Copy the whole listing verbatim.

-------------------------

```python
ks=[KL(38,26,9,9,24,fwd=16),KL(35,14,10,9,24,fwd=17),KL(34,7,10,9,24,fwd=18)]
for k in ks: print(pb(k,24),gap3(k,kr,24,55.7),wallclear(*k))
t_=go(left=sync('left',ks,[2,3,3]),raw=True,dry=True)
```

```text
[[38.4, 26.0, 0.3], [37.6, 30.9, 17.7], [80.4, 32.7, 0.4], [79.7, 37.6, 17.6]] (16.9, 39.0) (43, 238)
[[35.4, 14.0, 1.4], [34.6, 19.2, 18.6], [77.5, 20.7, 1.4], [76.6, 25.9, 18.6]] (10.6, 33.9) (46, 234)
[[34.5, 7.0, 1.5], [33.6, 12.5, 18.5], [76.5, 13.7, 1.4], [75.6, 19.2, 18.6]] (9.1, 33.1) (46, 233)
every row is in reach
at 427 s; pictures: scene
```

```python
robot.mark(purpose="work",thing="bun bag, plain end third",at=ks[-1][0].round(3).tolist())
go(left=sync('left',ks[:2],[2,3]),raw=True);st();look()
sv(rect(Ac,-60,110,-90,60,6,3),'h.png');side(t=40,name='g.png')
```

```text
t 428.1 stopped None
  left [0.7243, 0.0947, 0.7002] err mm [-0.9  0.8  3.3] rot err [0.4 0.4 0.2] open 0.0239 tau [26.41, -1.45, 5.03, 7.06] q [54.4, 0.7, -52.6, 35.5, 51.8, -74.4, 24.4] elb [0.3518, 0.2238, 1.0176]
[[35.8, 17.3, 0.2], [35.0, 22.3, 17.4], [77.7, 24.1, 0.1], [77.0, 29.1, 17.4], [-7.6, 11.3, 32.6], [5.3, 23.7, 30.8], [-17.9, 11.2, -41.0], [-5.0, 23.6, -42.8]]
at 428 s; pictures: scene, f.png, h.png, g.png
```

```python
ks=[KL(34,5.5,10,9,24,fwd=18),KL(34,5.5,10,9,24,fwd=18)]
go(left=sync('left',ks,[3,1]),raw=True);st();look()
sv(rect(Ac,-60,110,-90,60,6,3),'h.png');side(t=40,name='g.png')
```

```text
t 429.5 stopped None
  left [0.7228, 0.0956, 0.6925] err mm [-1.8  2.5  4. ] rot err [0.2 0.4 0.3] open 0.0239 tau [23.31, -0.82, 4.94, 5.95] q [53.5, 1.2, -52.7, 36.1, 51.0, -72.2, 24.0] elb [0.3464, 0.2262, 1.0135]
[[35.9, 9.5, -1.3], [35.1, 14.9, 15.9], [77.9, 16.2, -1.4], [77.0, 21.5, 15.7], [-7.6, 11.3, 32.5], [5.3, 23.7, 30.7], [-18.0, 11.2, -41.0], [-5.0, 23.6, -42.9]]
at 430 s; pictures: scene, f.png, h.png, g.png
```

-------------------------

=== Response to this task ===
```python
ks=[KL(38,26,9,9,24,fwd=16),KL(35,14,10,9,24,fwd=17),KL(34,7,10,9,24,fwd=18)]
for k in ks: print(pb(k,24),gap3(k,kr,24,55.7),wallclear(*k))
t_=go(left=sync('left',ks,[2,3,3]),raw=True,dry=True)
```

```text
[[38.4, 26.0, 0.3], [37.6, 30.9, 17.7], [80.4, 32.7, 0.4], [79.7, 37.6, 17.6]] (16.9, 39.0) (43, 238)
[[35.4, 14.0, 1.4], [34.6, 19.2, 18.6], [77.5, 20.7, 1.4], [76.6, 25.9, 18.6]] (10.6, 33.9) (46, 234)
[[34.5, 7.0, 1.5], [33.6, 12.5, 18.5], [76.5, 13.7, 1.4], [75.6, 19.2, 18.6]] (9.1, 33.1) (46, 233)
every row is in reach
at 427 s; pictures: scene
```

```python
robot.mark(purpose="work",thing="bun bag, plain end third",at=ks[-1][0].round(3).tolist())
go(left=sync('left',ks[:2],[2,3]),raw=True);st();look()
sv(rect(Ac,-60,110,-90,60,6,3),'h.png');side(t=40,name='g.png')
```

```text
t 428.1 stopped None
  left [0.7243, 0.0947, 0.7002] err mm [-0.9  0.8  3.3] rot err [0.4 0.4 0.2] open 0.0239 tau [26.41, -1.45, 5.03, 7.06] q [54.4, 0.7, -52.6, 35.5, 51.8, -74.4, 24.4] elb [0.3518, 0.2238, 1.0176]
[[35.8, 17.3, 0.2], [35.0, 22.3, 17.4], [77.7, 24.1, 0.1], [77.0, 29.1, 17.4], [-7.6, 11.3, 32.6], [5.3, 23.7, 30.8], [-17.9, 11.2, -41.0], [-5.0, 23.6, -42.8]]
at 428 s; pictures: scene, f.png, h.png, g.png
```

```python
ks=[KL(34,5.5,10,9,24,fwd=18),KL(34,5.5,10,9,24,fwd=18)]
go(left=sync('left',ks,[3,1]),raw=True);st();look()
sv(rect(Ac,-60,110,-90,60,6,3),'h.png');side(t=40,name='g.png')
```

```text
t 429.5 stopped None
  left [0.7228, 0.0956, 0.6925] err mm [-1.8  2.5  4. ] rot err [0.2 0.4 0.3] open 0.0239 tau [23.31, -0.82, 4.94, 5.95] q [53.5, 1.2, -52.7, 36.1, 51.0, -72.2, 24.0] elb [0.3464, 0.2262, 1.0135]
[[35.9, 9.5, -1.3], [35.1, 14.9, 15.9], [77.9, 16.2, -1.4], [77.0, 21.5, 15.7], [-7.6, 11.3, 32.5], [5.3, 23.7, 30.7], [-18.0, 11.2, -41.0], [-5.0, 23.6, -42.9]]
at 430 s; pictures: scene, f.png, h.png, g.png
```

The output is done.